A large part of what makes driving a car possible is that it relies on your muscle memory: you don't need to read the label on the switch that turns on the headlights, you just know where it is and turn it on.

The same kind of efficiency can be reached on a computer by allowing keyboard shortcuts, which in my opinion are way faster for expert UIs. Nearly all of the highly proficient experts that I've seen use the same software throughout the day rely heavily on keyboard shortcuts to do their job faster.

Icons can work to increase information density too. What's also important is that they are in reliable locations as well.

Some examples of this that you may be familiar with is Photoshop, Adobe Premiere, or any CAD software — labels are typically scarce in the UIs, which (the field being pretty competitive commercially) show that it's an advantage for expert user bases. But again past a certain point, expert users of these applications tend to switch to keyboard shortcuts.

As an example, below is the Photoshop toolbar — with labels, it would take up about 5x as much screen real estate.

All of this comes at the cost of a longer training curve simply because when you tell someone "use the tool" they may not understand right away what you are referring to. But if your tool needs significant amounts of learning anyway, it doesn't matter as much.

For displays

In the case of displaying information, we can go back to the car analogy and see that it works at least for very simple cases: people know what a red light means without it being labeled. However, you will see a lot more things labeled on the road signs than in your car.

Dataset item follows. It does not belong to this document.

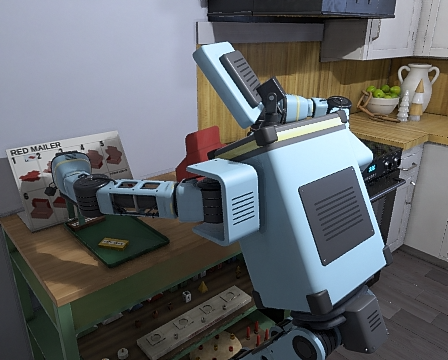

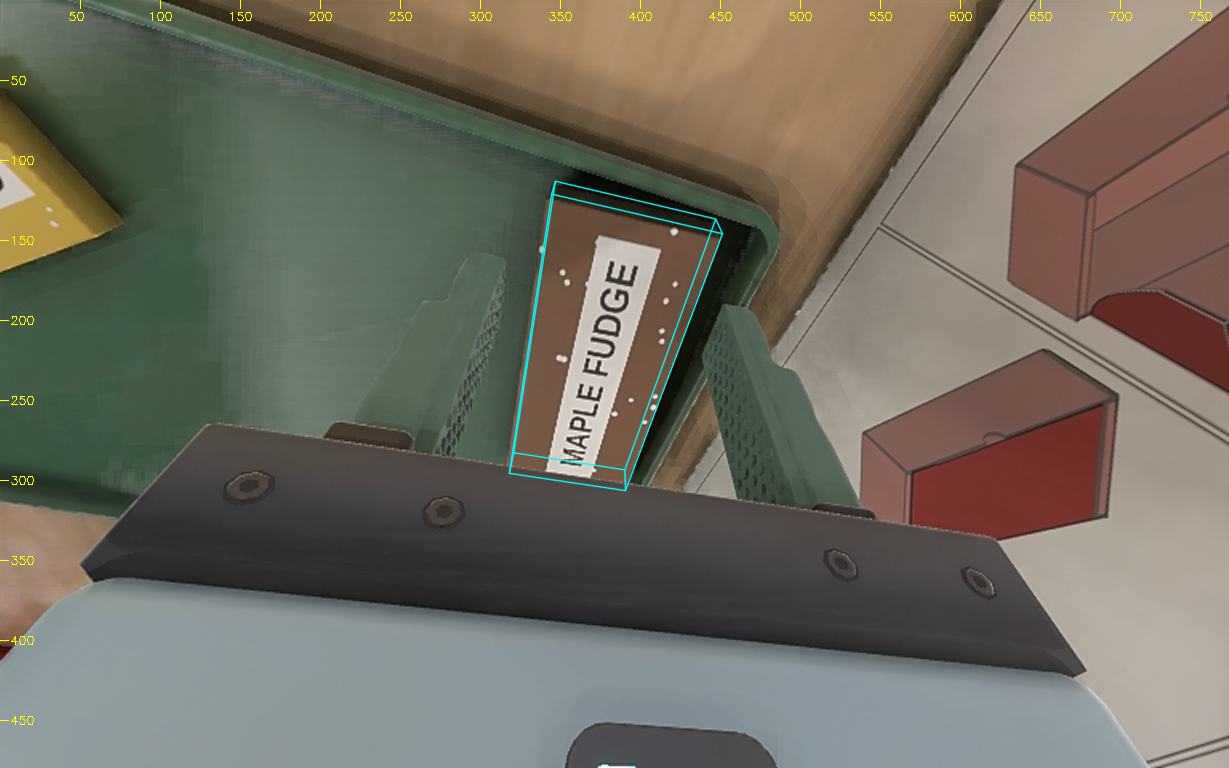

Europe is an exception to this — being a linguistic patchwork, people have decided there to standardize on road signals, so that a "stop sign" or a "no parking" sign are supposed to look the same across the continent (to the endless puzzlement of American tourists). But for computer UX where the UI can be translated to the viewer, this makes no sense.

Back to UX, one thing to consider is that accessibility requirements will typically force you to find a way to write things out for users with visual impairments, or color blindness. Personally I would be more careful about use of icons in displays than in controls.

The role of frequency

The more your users will rely on a control or display, the more familiar it gets and therefore the more appropriate an icon treatment is. Conversely, the less your users will rely on a control, the less familiar it gets and the more important labels are.

As an example, car warning symbols are notoriously bad, i.e. many people can't tell what they mean, even when the symbol represents important, potentially life-saving advice. This is because these icons are hardly ever seen, so people's memory of what they mean (assuming they ever learned it) decays with time.

Icons and other visual treatments are appropriate for things that people need to do with high frequency. "Red light means stop" is a good example: most drivers encounter it every time they drive. It is risky to use icons for things that happen infrequently, because users may just overlook them completely out of a lack of understanding, and it may lead to bad mistakes.